TheMP for Moyeni, Mahooana Khati,warned the radio not to violate Lesotho’s communication laws.

“We have seen a lot of stations open and close down because they abused the freedom that was given to them. You have a right to information as a journalist but journalists and reporters often abuse this right,” Khati said.

Khati said his concern was the reporting of people’s personal lives at the expense of news that benefit the community.

“It worries me that there is a tendency of reporting on (private) life of a certain person and issues that affect the nation and are of benefit to the community are simply ignored” he said.

“However, I know that, you will not do that. Be careful how you will approach issues. Approach issues that are sensitive in a sensitive manner and be disciplined,” Khati said.

He promised to donate M5000 to the station and to encourage other MPs in neighbouring constituencies in Quthing to donate funds to support the radio station.

Seeiso Moshoeshoe, the Quthing District Administrator, said when he visited the US in the 1970s he saw that every city had its own radio station and he had always wished Lesotho could do the same.

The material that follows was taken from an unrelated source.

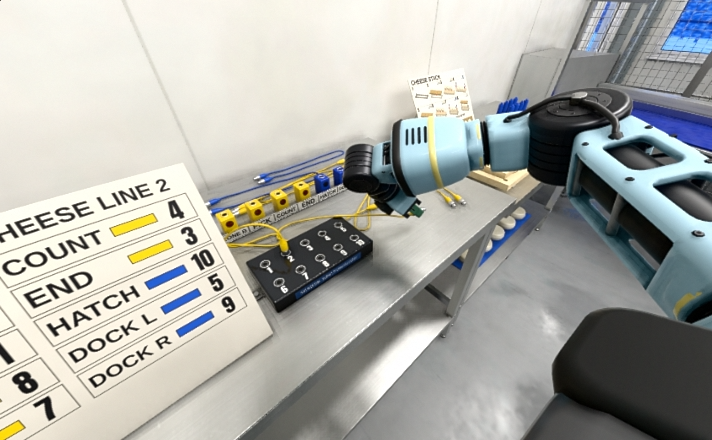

“At the time, back in Lesotho, we had only Radio Lesotho and a few newspapers that didn’t even make it to districts. I wondered when Lesotho would be like this developed country. We are slowly getting there,” Moshoeshoe said.

Moshoeshoe said he was very delighted that the station will broadcast in all Quthing languages because “this will bring us together as the people of Quthing.”

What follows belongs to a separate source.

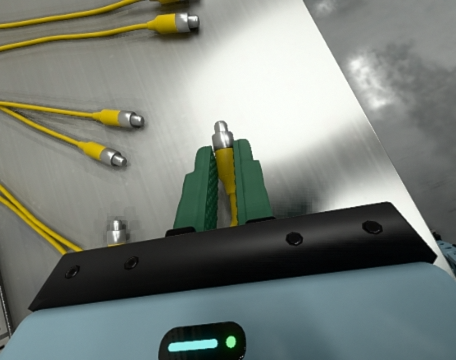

“We have gone past the years where a Xhosa student attending high school in town, where Sesotho is common, would fear to speak his or her language freely. Nowadays, they all communicate in all these three languages and no one feels like an outcast,” he said.

Thato Morohoana, a community member in Quthing, said:“We now have an opportunity to make our voices heard, to hear what the world and the country as well as our community, are saying.”